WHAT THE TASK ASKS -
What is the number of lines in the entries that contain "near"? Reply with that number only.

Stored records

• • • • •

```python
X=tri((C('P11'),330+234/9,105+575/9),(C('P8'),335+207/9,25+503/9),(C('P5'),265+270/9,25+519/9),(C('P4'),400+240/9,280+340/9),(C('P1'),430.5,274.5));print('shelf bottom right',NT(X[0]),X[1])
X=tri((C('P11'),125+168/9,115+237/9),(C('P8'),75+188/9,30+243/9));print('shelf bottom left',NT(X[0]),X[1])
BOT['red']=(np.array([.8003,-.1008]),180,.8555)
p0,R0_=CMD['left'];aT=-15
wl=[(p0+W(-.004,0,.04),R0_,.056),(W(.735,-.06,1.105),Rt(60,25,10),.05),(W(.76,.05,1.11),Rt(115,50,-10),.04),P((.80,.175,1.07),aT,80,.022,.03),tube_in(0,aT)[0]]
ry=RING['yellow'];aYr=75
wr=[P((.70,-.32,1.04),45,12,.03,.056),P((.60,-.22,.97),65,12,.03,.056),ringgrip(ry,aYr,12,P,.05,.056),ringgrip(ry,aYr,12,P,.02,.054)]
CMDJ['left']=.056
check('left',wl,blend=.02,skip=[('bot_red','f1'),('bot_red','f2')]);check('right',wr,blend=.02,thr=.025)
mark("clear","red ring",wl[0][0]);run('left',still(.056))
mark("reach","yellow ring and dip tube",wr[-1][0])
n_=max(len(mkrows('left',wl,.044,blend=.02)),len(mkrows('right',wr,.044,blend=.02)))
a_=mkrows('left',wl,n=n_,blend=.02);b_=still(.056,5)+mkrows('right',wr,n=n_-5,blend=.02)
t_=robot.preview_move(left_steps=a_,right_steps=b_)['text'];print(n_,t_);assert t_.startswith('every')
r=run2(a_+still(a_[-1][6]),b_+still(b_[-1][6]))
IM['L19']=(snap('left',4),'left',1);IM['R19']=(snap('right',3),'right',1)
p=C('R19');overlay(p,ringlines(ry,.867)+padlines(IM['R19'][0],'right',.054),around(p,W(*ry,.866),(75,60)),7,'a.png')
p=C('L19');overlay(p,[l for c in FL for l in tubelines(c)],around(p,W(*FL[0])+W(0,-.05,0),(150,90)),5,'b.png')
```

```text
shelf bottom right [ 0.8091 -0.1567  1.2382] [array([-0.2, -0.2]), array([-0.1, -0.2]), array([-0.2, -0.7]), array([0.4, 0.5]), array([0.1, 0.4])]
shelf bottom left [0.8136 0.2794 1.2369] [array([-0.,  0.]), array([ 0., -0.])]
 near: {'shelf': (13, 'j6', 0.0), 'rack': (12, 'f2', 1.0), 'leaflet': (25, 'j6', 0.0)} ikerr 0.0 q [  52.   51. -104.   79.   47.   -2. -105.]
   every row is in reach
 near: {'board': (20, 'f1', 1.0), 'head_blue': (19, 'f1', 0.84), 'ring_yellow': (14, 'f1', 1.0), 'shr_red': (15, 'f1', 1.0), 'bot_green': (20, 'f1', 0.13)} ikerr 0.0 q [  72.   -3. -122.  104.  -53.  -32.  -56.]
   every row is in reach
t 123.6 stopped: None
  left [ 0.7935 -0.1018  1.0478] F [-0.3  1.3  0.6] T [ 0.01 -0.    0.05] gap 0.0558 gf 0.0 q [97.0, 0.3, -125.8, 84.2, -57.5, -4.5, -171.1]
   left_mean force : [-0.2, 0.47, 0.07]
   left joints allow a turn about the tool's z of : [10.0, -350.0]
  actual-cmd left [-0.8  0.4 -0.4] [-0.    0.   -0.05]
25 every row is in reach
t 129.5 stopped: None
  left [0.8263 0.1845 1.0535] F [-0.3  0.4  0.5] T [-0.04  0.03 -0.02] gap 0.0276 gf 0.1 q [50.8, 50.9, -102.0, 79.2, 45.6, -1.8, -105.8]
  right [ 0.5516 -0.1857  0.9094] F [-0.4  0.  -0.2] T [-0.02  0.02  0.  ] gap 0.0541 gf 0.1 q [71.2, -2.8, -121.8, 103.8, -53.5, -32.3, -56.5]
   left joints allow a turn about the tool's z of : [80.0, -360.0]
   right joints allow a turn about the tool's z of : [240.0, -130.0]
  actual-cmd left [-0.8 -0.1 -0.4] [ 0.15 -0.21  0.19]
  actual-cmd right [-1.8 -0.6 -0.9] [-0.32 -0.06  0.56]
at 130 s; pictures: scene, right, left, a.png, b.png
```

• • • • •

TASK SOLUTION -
2